Conversé con el antropólogo José Manuel Sánchez, especialista en religiosidad popular, en busca de conocer, desde otra perspectiva, cómo es que surge un santo. Me explica que los santos son símbolos religiosos que las personas generan como parte de dar sentido a sus vidas, como individuos. Pero también para dar orden a las cosas, seguridad y tranquilidad emocional. Los santos ofrecen la confianza de que Dios te está cuidando y que seres espirituales te están protegiendo.

El éxito de Chicho como santo, según José Manuel, radica en los tipos de milagros que cumple, que responden a necesidades concretas: se malogró mi carro, necesito trabajo, estoy enfermo, quiero ingresar a la universidad, etc. Las personas hoy en día no buscan milagros como el de Moisés, para que se abran las aguas, o el de Santa Rosa de Lima, que hizo que cayeran pétalos del cielo. No. Las personas piden soluciones concretas a sus problemas cotidianos, y desde luego, cuando sienten que han tenido respuesta a través de los milagros porque su carro se arregló, la salud del niño mejoró, porque encontró trabajo o se resolvieron cosas simples; entonces, eso les da la certeza de que son respuestas concretas (y divinas).

Fotografías de todos los tipos y tamaños que llenan las paredes de la capilla. FOTO: Felipe Puza.

Desde un análisis antropológico, no importa la veracidad de los milagros. Lo más importante es la fe que la gente ha depositado en esos hechos. Las personas creen y están convencidas de que sí ha sido intervención de Chicho y ese es el punto. Para la gente, los milagros son reales y eso es lo que cuenta.
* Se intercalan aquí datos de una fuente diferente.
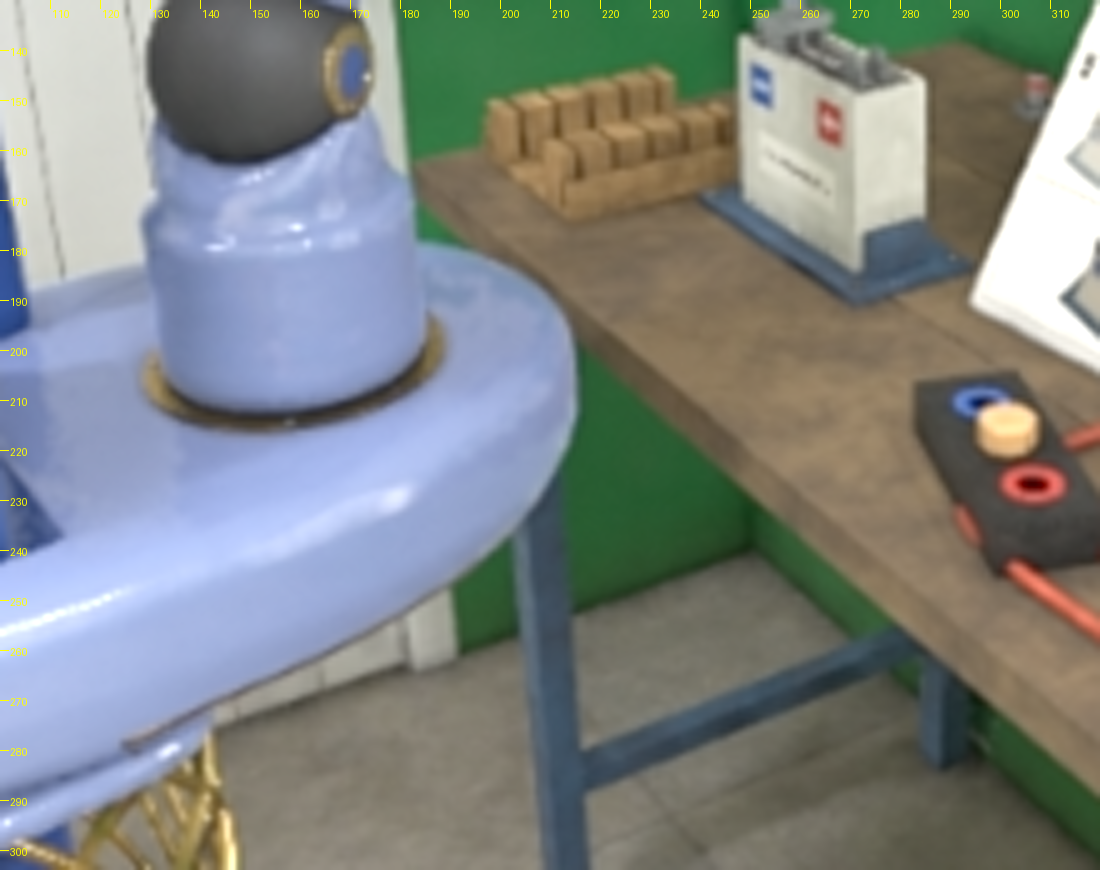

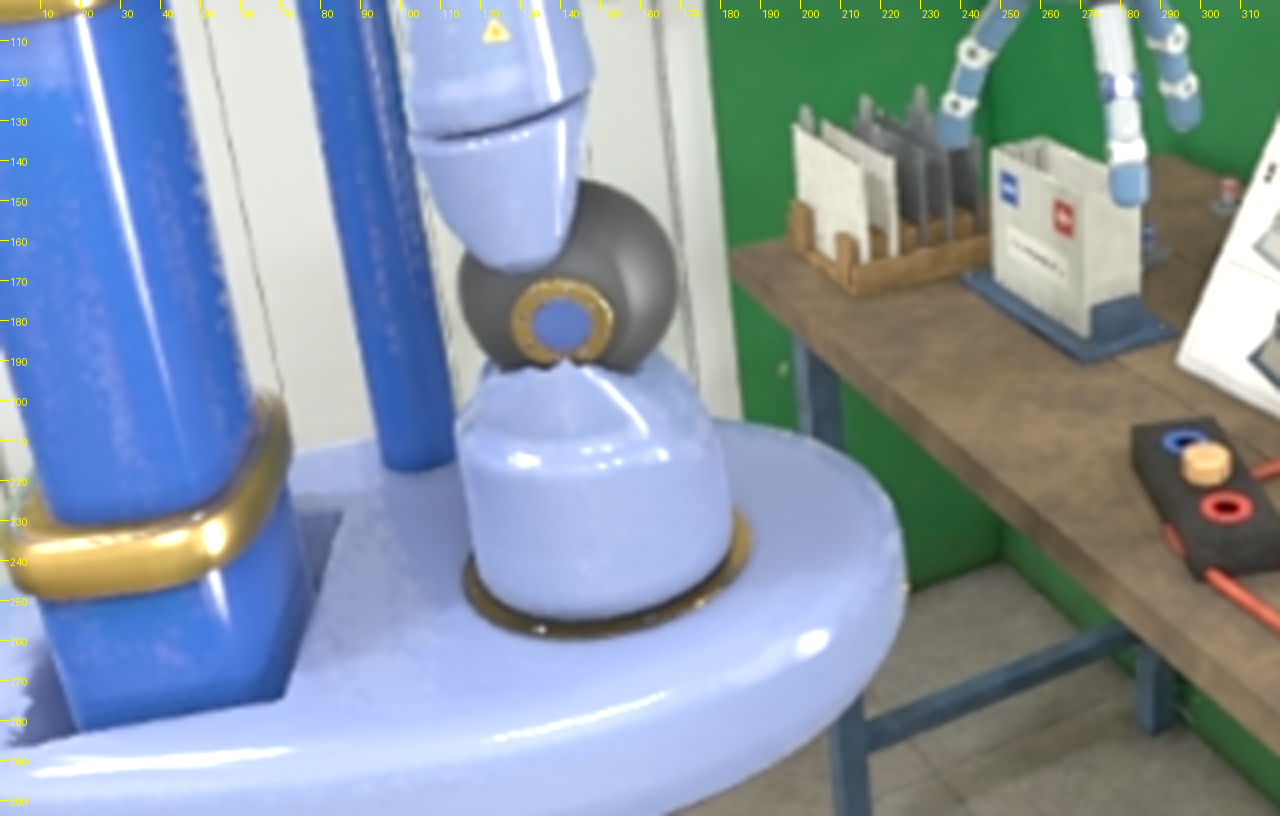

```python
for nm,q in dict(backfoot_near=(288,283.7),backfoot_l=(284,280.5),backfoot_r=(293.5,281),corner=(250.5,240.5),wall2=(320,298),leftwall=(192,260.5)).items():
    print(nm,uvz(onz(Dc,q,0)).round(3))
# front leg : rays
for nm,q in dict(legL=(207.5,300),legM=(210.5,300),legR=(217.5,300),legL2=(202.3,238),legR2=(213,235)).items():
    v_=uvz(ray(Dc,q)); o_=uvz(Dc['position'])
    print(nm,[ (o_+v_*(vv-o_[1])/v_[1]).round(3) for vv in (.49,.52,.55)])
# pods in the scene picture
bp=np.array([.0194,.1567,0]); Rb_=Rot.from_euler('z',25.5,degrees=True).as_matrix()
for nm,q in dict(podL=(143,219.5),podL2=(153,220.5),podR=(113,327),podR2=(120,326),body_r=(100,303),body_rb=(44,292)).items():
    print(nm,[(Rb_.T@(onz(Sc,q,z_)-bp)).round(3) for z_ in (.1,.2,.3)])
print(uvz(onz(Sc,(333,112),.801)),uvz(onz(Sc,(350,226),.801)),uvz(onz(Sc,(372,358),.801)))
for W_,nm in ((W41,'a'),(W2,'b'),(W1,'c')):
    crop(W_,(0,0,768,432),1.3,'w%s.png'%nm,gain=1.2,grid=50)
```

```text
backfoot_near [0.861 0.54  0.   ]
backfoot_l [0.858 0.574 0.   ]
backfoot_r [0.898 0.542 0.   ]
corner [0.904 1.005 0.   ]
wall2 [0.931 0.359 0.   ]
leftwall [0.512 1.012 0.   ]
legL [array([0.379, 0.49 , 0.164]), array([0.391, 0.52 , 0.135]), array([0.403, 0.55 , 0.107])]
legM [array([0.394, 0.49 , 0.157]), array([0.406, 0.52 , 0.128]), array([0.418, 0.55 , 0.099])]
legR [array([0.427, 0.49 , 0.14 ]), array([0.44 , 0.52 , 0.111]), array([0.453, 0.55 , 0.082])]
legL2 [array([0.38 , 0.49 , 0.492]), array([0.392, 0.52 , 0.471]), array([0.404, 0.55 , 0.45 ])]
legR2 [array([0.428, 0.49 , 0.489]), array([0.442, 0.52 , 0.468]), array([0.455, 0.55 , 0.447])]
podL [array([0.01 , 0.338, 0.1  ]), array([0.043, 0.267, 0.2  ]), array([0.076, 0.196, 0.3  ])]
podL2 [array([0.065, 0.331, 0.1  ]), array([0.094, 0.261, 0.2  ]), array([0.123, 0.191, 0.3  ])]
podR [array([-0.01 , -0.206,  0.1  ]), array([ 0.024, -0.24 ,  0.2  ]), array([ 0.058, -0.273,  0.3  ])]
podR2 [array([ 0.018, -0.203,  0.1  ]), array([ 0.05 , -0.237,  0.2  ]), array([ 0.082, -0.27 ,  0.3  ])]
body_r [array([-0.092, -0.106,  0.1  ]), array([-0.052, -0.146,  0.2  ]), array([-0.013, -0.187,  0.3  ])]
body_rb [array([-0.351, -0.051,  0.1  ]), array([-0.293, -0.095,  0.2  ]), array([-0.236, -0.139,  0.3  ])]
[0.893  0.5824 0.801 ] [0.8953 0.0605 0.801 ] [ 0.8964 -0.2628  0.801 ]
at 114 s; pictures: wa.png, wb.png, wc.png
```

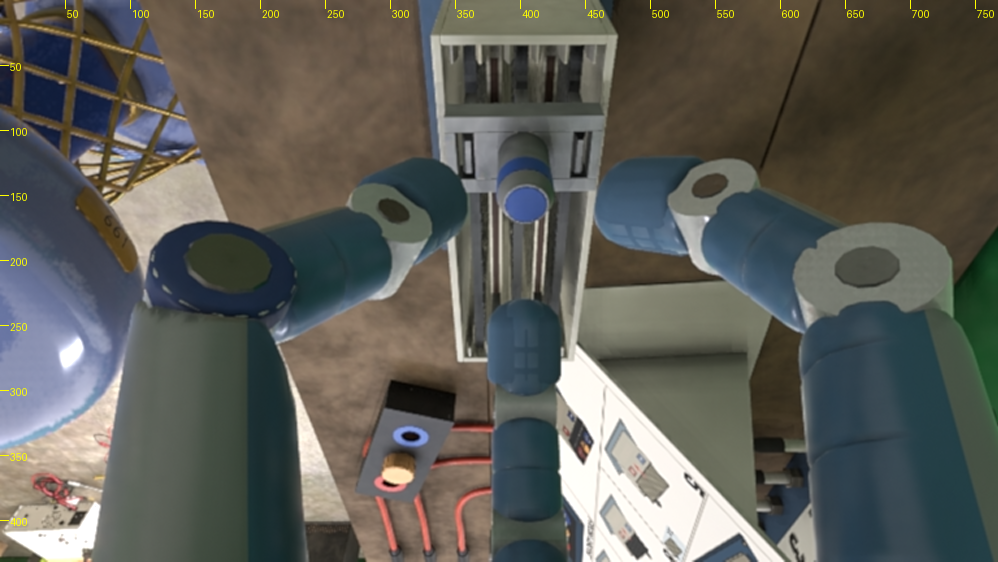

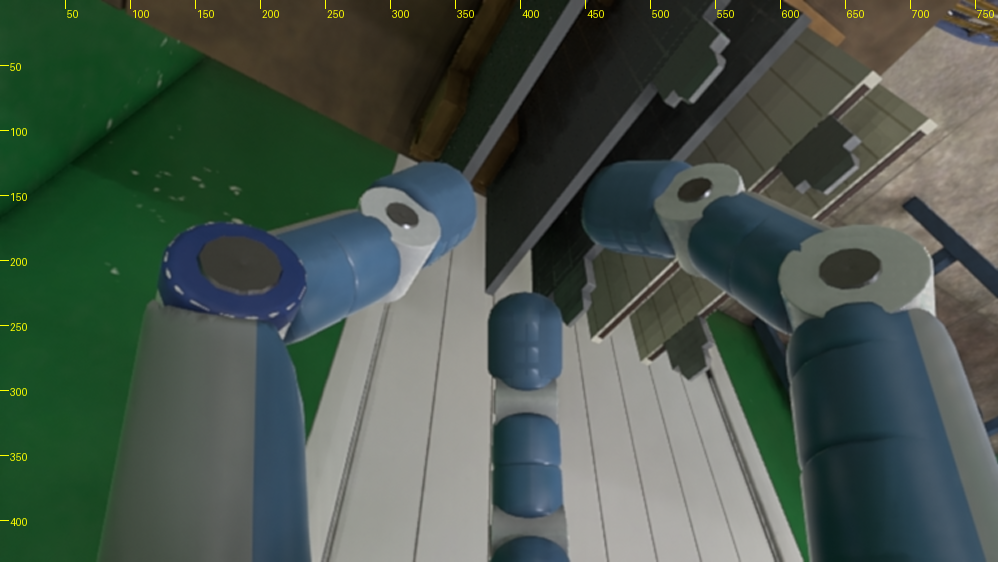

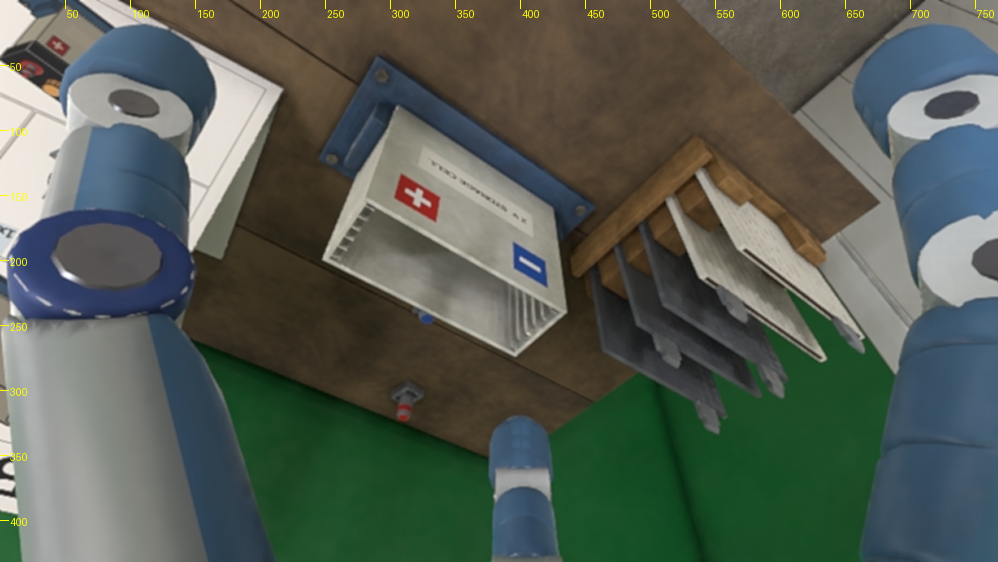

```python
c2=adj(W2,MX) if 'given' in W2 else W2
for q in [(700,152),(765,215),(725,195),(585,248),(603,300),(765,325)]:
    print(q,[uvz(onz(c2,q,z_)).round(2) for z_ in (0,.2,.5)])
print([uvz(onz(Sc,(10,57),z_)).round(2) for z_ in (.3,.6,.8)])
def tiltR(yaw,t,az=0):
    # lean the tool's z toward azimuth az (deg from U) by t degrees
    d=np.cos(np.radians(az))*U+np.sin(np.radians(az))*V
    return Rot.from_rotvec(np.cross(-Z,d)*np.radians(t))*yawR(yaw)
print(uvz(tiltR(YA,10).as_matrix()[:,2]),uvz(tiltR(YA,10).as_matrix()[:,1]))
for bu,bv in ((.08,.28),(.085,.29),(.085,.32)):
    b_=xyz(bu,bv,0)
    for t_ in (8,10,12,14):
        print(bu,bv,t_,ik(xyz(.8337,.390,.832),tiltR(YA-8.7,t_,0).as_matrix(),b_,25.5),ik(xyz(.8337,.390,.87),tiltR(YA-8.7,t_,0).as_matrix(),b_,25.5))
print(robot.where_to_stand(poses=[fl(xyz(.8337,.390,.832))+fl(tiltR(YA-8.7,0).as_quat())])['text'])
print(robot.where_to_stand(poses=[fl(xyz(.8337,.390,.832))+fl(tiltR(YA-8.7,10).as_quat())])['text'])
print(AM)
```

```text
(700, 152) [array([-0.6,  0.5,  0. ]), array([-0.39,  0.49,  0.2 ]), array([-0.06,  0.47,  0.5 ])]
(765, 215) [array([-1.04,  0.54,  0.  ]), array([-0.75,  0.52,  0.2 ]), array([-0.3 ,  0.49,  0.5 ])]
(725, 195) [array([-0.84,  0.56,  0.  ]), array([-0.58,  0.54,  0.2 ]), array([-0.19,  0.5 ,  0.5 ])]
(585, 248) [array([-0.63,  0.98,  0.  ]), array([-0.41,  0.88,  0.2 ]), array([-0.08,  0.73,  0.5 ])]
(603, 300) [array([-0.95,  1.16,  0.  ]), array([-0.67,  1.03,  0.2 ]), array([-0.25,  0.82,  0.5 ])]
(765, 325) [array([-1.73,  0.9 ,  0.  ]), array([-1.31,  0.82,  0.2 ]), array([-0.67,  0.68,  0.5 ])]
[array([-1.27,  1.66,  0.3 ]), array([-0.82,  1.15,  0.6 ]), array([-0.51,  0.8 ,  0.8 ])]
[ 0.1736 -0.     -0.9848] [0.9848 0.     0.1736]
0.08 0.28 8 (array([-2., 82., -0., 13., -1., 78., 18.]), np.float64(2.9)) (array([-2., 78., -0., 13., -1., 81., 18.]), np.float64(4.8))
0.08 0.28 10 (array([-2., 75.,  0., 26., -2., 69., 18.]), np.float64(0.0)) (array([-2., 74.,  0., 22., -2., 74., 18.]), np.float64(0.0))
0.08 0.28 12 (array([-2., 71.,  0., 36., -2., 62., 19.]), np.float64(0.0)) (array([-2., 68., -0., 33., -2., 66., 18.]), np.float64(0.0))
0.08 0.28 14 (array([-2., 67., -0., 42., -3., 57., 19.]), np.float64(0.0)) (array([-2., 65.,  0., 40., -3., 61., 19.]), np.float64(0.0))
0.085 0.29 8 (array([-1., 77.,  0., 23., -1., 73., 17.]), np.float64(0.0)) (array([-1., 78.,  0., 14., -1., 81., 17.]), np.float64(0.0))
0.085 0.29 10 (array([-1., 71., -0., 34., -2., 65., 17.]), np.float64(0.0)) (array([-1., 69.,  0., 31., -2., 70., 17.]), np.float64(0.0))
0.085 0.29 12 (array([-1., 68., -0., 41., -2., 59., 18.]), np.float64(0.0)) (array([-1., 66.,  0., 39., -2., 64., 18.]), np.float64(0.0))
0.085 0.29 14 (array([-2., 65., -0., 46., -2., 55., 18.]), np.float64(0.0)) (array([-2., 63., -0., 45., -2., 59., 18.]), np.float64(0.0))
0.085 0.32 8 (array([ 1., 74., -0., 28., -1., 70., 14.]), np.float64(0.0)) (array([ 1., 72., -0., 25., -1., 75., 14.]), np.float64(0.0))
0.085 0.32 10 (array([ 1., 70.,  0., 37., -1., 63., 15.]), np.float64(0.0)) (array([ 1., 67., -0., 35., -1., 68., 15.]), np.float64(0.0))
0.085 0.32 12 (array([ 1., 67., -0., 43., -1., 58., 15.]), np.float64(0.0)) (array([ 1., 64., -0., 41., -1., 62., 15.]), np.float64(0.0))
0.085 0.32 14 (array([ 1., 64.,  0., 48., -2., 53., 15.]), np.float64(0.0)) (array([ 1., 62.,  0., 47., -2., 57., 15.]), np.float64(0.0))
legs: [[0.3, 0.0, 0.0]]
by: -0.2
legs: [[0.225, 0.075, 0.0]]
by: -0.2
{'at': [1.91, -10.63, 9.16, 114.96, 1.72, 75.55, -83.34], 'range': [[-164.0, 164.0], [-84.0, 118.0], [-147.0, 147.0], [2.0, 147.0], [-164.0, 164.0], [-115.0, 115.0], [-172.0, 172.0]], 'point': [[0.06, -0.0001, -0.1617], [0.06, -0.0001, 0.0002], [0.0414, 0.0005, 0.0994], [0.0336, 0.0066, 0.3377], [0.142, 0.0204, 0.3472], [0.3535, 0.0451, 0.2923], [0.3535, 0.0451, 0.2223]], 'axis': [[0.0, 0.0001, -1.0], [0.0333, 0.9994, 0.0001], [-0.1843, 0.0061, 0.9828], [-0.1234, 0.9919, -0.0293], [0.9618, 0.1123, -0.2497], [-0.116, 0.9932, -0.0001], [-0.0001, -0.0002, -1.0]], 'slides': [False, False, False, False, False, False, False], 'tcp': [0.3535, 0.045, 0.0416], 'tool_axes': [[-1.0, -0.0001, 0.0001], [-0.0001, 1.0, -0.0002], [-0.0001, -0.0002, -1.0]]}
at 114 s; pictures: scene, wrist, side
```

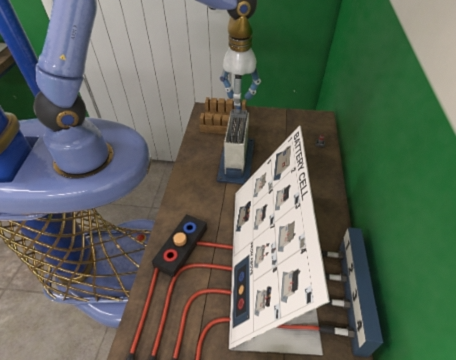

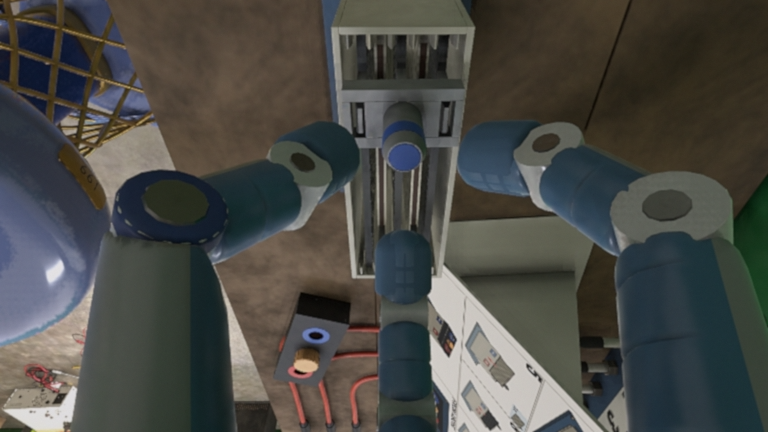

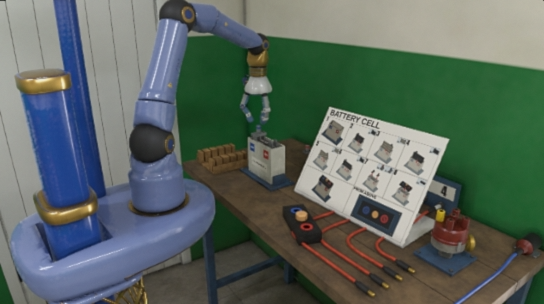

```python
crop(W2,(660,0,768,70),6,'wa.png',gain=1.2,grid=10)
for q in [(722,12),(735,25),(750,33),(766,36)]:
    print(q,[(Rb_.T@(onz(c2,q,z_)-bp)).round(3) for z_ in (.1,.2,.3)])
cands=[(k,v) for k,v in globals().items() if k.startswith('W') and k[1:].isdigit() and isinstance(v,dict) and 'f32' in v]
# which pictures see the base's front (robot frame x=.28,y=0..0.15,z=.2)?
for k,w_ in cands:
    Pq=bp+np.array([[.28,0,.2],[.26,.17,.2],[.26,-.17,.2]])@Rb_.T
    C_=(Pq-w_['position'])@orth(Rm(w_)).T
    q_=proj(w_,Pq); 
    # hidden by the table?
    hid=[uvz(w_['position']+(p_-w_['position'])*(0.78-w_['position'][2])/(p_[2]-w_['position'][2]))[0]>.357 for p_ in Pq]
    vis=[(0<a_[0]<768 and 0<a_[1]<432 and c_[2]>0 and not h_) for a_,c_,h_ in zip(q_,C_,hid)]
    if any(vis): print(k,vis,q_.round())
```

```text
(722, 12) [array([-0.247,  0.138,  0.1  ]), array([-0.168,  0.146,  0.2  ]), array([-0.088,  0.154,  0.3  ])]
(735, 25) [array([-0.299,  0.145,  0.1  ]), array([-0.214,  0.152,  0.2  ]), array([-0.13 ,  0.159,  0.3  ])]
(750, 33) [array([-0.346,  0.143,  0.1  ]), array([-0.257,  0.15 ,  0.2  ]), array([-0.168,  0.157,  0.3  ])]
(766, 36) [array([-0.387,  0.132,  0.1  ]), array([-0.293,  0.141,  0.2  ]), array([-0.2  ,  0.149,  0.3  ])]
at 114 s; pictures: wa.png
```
Pero entonces, ¿Chicho nació o murió para ser santo o solo es producto de la necesidad de las personas de creer en algo? ¿Los milagros realmente existen? ¿Los milagros de Chicho son reales? Muchas preguntas quedan en mi cabeza, como también esa posible imagen de Chicho, si no hubiese sido víctima del terremoto, caminando y conversando conmigo, hoy, tal vez en una calle de Ica.